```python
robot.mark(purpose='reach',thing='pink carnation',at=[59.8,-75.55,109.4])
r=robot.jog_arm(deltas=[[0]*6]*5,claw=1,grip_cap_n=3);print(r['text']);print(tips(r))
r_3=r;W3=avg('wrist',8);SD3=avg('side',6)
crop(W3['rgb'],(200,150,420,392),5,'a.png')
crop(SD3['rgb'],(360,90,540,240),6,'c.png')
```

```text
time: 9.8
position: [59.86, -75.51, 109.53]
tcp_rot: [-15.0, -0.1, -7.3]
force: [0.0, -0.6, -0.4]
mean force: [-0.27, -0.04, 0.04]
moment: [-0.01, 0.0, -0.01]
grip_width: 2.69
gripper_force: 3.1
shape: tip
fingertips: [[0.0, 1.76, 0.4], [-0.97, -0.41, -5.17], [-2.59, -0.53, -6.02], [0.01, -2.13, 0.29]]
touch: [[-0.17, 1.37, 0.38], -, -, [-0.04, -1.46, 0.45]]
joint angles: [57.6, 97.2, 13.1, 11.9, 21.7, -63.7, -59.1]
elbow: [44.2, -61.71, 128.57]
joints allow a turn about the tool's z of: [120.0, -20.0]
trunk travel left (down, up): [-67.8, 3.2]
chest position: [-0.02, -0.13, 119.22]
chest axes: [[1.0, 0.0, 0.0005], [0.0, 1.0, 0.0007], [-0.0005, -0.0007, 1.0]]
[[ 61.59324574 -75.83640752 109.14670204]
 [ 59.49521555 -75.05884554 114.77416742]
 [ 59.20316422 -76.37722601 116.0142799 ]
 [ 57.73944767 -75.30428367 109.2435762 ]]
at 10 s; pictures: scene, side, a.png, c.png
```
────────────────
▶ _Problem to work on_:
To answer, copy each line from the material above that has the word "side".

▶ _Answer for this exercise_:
r_3=r;W3=avg('wrist',8);SD3=avg('side',6)
at 10 s; pictures: scene, side, a.png, c.png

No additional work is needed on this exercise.